После этого я не могла есть. Я стала тонкой — такой, как вы видите меня сейчас, — очень быстро, почти что за одну ночь. И день коктейля был днем, когда у меня началась сыпь. История развлекла вас, доктор?
К концу рассказа улыбки и жестикуляция миссис Гросс становились все больше и больше преувеличенными: она так выставляла зубы, что выражение ее лица напоминало рычание животного и подразумевало боль. Время от времени она вздымала брови домиком и угрожающе гримасничала, словно представляя пантомиму для далеко сидящей публики. Доктор смотрел на нее пристально и с возрастающей внимательностью, и на этот раз в ней было что-то западающее в память и пугающе карикатурное.

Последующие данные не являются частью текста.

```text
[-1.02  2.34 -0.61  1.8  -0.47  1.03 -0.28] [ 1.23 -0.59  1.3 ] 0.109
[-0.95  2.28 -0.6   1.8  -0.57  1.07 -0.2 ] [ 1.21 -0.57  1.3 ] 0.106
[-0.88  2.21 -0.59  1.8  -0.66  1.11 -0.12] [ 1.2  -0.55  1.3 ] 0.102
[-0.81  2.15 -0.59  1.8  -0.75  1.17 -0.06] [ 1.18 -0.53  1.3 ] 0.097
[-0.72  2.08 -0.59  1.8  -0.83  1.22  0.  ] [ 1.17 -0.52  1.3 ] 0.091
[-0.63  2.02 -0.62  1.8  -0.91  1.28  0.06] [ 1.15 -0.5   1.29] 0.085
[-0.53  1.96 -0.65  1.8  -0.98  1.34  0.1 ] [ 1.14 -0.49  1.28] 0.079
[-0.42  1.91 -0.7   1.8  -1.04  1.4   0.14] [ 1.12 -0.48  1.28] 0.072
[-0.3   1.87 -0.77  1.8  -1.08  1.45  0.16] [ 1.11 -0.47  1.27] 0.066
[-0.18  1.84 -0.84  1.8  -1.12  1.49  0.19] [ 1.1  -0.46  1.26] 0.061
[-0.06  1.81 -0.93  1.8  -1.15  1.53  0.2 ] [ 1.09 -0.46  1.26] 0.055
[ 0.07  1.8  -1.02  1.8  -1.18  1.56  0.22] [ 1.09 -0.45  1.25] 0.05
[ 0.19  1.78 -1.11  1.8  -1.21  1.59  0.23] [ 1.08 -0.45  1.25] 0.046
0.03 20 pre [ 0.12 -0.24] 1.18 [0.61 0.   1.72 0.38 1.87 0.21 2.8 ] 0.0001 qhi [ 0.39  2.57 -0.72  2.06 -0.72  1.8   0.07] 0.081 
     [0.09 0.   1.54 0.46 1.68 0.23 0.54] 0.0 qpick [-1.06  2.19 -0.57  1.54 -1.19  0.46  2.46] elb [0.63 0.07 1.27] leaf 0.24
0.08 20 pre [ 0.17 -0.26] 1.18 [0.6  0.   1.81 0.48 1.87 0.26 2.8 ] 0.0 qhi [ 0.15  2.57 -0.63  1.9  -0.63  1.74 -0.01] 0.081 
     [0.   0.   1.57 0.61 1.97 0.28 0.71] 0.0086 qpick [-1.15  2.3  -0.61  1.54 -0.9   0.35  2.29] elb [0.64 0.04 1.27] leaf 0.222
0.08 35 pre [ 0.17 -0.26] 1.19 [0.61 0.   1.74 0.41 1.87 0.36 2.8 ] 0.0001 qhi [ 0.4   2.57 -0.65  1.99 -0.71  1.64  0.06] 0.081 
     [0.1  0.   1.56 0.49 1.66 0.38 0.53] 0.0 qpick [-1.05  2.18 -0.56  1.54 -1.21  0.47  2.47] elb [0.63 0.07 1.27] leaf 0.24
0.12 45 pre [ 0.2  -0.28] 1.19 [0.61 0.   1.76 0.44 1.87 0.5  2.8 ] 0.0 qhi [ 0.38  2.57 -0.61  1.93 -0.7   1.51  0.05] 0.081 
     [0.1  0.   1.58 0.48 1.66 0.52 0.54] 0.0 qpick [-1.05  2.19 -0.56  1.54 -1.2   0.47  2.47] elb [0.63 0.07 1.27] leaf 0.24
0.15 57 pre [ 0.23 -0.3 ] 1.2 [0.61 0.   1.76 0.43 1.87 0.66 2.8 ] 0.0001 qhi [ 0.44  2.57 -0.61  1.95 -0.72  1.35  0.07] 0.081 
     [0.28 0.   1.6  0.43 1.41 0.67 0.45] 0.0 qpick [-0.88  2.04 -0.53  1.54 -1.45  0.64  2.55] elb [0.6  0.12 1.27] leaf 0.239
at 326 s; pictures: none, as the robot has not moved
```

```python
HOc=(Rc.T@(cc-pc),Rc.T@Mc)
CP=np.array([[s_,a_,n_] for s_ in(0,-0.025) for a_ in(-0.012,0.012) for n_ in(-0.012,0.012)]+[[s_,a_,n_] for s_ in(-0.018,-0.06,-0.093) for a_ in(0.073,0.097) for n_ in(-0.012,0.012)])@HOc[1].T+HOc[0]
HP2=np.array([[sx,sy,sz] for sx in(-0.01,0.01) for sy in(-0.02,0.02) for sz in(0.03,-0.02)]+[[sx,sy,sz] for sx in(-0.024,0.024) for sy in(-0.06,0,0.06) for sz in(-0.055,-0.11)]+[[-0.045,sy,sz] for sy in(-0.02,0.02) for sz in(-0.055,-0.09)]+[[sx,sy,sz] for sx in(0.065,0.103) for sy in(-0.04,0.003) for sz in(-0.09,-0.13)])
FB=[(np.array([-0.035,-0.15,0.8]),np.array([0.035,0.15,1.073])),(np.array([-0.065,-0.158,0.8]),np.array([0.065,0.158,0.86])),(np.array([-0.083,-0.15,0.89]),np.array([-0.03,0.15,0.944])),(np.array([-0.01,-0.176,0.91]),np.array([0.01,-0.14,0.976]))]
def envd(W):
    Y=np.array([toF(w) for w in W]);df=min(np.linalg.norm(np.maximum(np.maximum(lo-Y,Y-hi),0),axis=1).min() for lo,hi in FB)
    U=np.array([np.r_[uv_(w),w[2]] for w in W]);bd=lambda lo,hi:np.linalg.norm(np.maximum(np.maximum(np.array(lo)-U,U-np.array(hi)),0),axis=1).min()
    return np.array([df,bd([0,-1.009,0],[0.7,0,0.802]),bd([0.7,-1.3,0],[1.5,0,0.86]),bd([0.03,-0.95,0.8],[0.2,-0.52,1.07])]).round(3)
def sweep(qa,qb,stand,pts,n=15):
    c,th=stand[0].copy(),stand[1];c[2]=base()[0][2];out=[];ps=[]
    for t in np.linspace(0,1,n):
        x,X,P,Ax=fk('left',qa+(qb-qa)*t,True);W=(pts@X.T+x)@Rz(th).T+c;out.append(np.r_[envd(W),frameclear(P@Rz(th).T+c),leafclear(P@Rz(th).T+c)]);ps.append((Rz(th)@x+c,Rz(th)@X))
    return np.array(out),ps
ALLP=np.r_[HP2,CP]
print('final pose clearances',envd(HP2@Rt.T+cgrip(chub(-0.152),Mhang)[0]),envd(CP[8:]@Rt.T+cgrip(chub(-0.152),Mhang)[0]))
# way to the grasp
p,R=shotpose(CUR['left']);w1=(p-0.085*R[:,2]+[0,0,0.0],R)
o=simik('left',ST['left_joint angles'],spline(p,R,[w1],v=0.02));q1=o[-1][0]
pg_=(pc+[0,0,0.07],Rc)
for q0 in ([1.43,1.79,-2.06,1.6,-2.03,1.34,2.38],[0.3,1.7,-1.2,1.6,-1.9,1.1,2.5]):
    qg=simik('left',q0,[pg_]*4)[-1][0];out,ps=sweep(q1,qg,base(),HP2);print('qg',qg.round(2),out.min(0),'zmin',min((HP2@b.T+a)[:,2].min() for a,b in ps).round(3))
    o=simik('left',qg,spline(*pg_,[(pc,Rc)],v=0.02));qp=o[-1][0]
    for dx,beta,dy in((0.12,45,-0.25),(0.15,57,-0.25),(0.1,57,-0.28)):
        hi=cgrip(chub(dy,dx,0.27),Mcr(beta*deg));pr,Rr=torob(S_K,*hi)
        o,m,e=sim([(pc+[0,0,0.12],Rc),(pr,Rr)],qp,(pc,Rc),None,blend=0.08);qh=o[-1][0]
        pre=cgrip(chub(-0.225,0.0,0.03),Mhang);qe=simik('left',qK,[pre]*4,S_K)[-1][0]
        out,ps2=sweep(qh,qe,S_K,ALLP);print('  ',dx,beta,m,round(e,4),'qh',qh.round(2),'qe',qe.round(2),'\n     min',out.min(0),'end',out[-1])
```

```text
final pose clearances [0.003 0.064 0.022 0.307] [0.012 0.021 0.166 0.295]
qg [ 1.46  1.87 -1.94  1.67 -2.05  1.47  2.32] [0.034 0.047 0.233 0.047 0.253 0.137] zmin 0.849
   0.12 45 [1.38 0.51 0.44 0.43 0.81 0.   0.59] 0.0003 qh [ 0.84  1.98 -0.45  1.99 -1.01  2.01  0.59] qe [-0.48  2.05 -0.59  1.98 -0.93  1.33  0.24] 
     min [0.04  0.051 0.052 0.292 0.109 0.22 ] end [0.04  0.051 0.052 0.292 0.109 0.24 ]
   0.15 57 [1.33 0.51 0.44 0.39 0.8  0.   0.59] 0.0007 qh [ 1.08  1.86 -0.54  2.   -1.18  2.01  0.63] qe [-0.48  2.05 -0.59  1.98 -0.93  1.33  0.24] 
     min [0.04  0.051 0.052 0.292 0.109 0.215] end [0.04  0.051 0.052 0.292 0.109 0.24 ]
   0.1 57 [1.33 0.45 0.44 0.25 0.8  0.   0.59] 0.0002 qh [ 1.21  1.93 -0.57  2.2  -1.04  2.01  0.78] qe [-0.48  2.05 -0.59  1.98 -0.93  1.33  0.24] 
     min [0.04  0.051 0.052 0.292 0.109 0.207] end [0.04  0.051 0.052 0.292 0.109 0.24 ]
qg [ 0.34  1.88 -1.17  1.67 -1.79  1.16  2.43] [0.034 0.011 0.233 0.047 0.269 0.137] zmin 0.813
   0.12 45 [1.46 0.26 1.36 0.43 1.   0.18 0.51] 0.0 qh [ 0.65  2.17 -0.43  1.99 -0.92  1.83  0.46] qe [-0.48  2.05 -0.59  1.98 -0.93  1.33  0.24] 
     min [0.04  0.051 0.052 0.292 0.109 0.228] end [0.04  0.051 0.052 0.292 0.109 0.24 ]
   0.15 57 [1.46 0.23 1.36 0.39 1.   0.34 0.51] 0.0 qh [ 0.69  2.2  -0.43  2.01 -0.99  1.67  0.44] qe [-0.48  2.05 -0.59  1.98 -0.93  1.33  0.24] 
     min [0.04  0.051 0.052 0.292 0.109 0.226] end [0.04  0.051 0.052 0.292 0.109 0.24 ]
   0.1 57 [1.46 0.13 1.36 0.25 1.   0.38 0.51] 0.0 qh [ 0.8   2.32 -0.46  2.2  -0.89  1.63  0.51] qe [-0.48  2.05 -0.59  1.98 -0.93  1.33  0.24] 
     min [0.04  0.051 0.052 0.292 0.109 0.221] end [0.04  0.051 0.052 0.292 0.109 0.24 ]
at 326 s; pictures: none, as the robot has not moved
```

В апофеозе своего рассказа, когда миссис Гросс спросила доктора: «Развлекла ли вас история, доктор?» — она резко склонила голову в сторону и приняла позу, каменно неподвижную, ее окостеневшее лицо застыло, искаженное улыбкой, как будто с плакатов, рекламирующих зубную пасту, лицо на самом пике истерического смеха. Доктор сидел, как загипнотизированный ужасом, пока его подозрения не разбились вдребезги, потому что женщина внезапно вскочила и схватила себя за волосы и сорвала их с головы, и тотальный ужас навалился на доктора, как будто перед ним в долину начали сползать с гор сотни змей, и существо, которое находилось перед ним и смеялось с озорным безумием, было не кем иным, как Феликсом Тривли.
Доктор издал короткий вскрик ужаса, а затем, содрогнувшись, бросился на своего мучителя, схватил обеими руками его за горло в отчаянной уверенности, что его мозг взорвется, если еще один звук сорвется с этих губ. Однако Тривли, изящно отшагнув в сторону, за кресло, сумел избежать удара.
— Доктор рассказывает не все, что он знает, — прошептал он с фанатичной напряженностью.
Доктор Эйхнер схватил пресс-папье из оникса и вслепую бросил его. Казалось, пресс-папье только задело бровь Тривли, потому что он споткнулся, а затем упал вперед, на стол. Но, видимо, при падении он ударился головой о нижнюю часть стола, и когда доктор склонился над ним, он был не просто без сознания, он был действительно мертв.